知的財産の観点からは、8条の(j)項目が関係している。

これは生物の多様性の保全及び持続可能な利用に関するもので、先住民の伝統的な知恵の保護と、そこから得られた知的財産のロイヤリティなどを含む先住民への知財の分配を決定している。

この条約に関連して、生物多様性などの知財を保護する目的でWIPOという組織が作られた。WIPOは伝統的知識が知られないことによる特許の付与を減らす目的で、伝統的知識の文献化をすすめている。

条約成立の歴史

1992年:地球サミットで各国の署名が集まる

1993:CBD(Convention on Biological Diversity)として発効。この条約の締約国会議をCOPと呼ぶ。

日本は1993年に締結した。

一方で、アメリカは署名したが、この時点で締結はしなかった。現在でもしていない。

生物多様性の裁判事例

サン族のサボテン

1937 :オランダ人の文献に、サン族が空腹を満たすのに食べるサボテン「Hoodia」のことがかいてあった

20世紀後半:南アフリカの研究者がサボテンから食欲を抑制する成分を発見し、特許化してライセンス。ダイエット用品への期待があった。

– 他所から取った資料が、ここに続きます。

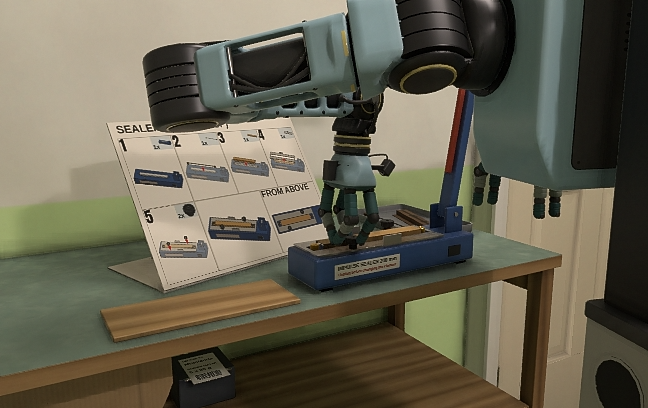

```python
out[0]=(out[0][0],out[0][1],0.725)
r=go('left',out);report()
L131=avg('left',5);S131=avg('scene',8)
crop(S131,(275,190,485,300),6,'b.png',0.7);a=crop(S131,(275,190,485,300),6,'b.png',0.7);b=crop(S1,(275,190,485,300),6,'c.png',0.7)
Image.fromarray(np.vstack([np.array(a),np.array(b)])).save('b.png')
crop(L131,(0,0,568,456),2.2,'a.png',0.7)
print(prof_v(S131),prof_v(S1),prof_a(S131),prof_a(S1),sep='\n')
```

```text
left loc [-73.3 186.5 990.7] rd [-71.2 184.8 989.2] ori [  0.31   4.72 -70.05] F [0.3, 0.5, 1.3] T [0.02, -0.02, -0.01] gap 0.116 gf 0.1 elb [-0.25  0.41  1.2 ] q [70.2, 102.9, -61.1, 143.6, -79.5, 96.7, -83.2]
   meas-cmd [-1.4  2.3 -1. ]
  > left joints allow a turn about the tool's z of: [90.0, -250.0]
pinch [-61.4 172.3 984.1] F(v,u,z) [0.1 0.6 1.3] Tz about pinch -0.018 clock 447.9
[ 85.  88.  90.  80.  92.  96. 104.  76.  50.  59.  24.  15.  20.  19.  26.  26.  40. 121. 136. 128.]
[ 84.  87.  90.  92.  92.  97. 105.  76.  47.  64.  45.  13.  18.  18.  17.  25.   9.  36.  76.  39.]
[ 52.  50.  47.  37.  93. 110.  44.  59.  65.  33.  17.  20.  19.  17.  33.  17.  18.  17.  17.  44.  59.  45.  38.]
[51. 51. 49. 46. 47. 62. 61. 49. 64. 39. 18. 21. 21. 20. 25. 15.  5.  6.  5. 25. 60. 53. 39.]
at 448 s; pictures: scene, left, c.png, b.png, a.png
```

サン族が先祖の伝統知識が盗まれた、として訴訟を起こした。

2002:この商品のロイヤリティをサン族も受けとることで同意した。

インドのターメリック

数千年前:ターメリックのインドでの傷薬としての使用がはじまる。

1995 :ターメリック傷薬がアメリカで特許化

その後、1953年の先行事例があったので特許は無効になった。

ターメリックは日本ではカレーなどのスパイスとして有名である。また、二日酔いに聞くとも言われている。

ニーム油の薬効

1994:ニームという植物油で植物の病気をふせぐ方法が、欧州で特許化された。

2000年:伝統的な知識から容易に見いだせるとして無効になった。これはもともと、ニームオイルとして、虫よけに効果があることが知られていたらしい。